Darren Yamashita-USA TODAY Sports

The Oakland Athletics will look for their first winning streak in more than two weeks when they oppose the visiting Chicago White Sox in the second contest of a three-game series on Saturday.

Oakland took the opener 7-4 on Friday, just its third victory in 15 games since winning seven in a row from June 6-13.

The latest win featured an unusual dugout conference between A's manager Mark Kotsay and his starting pitcher, Luis Medina. The rookie right-hander faced 14 batters in the first two innings but somehow managed to limit the White Sox to one run.

Medina was watching video of his pitches on a tablet computer in the dugout between innings when Kotsay called him over for a man-to-man talk.

"He was battling himself," Kotsay said. "I kinda sent a message to the kid -- not something I normally do. I grabbed the iPad ... the iPad he had ended up on the floor and I just told him to go out there and pitch. It turned the night around and gave us enough to get into the game and go on and win."

Medina wound up allowing no more runs in his last three innings, facing just 10 more batters, and he emerged as the winning pitcher.

"He was telling me not to think too much," Medina said through a translator. "Just go out and throw the ball where the catcher is asking for it and be aggressive with my pitches."

The A's were unsure who their Saturday starting pitcher would be after placing their scheduled starter, right-hander James Kaprielian, on the injured list on Friday. The team was awaiting the results of an MRI exam that Kaprielian had on his sore right shoulder.

Right-hander Dylan Cease (3-3, 4.04 ERA) is scheduled to start for the White Sox on Saturday.

Cease made five consecutive solid starts in June but emerged with five straight no-decisions. He wound up with a 2.20 ERA, 42 strikeouts and 10 walks in 28 2/3 innings last month. He did not allow more than two runs in any outing, all of which wound up in being one-run games, with Chicago winning three of them.

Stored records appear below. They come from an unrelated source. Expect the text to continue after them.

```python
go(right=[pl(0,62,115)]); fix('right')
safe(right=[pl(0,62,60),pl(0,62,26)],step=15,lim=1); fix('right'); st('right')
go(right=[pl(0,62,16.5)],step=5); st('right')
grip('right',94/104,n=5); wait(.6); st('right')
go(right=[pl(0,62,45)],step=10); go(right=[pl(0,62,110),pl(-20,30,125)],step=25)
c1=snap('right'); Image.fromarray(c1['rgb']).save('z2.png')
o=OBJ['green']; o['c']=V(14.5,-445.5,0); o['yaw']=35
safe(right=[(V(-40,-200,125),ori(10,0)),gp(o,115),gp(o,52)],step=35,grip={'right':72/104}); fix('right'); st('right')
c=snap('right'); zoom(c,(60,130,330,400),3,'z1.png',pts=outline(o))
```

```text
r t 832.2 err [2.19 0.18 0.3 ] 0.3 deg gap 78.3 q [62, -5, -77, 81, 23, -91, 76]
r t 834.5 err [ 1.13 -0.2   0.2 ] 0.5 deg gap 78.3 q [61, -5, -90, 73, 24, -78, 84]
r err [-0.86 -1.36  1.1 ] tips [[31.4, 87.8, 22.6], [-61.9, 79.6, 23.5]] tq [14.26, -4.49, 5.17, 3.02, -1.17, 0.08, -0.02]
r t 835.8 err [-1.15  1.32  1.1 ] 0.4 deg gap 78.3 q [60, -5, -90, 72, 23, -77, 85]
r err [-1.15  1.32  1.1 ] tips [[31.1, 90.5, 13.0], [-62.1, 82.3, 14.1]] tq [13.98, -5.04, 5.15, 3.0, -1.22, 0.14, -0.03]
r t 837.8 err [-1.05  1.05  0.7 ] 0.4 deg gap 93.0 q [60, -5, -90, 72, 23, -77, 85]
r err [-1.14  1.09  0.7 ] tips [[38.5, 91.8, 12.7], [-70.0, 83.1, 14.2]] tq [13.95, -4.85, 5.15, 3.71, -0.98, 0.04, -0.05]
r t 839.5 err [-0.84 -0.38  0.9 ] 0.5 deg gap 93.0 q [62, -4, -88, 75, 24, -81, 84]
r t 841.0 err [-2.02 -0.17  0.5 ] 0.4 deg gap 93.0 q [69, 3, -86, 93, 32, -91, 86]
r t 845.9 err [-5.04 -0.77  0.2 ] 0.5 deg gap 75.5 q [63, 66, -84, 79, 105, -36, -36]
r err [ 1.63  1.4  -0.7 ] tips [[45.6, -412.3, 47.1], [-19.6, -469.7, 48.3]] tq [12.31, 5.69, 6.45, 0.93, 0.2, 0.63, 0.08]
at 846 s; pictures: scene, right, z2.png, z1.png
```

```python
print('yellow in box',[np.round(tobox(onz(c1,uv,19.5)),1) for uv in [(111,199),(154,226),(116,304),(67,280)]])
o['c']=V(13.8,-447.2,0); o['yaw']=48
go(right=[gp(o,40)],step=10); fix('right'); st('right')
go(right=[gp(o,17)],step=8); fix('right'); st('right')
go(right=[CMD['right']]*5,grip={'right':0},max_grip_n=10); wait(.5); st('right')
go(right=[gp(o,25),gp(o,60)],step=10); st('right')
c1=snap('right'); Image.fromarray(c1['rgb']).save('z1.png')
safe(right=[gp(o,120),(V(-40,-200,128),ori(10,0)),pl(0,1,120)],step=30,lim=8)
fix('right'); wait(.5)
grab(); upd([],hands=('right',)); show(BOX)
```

The fifth-year major-leaguer has dominated the A's in three career meetings, going 2-0 with a 2.00 ERA, 21 strikeouts and seven walks in 18 innings. The 27-year-old's only previous start in Oakland saw him throw six shutout innings, allowing three hits, in a 4-1 win last July.

White Sox reliever Liam Hendriks, a former A's closer who returned to the majors in May after receiving treatment for Stage 4 non-Hodgkin lymphoma, will miss the series as he is on the injured list due to right elbow inflammation.

He delivered a message before the series opener.

"People can see I'm going through something similar: That's all we are trying to attain," he said of cancer survivors. "Trying to push forward to raising awareness and potentially funding for research, and hopefully somebody who is going through it currently can look upon this and say, 'He's doing it. Now I can do it.'"

The White Sox had won four of their past six games before falling on Friday.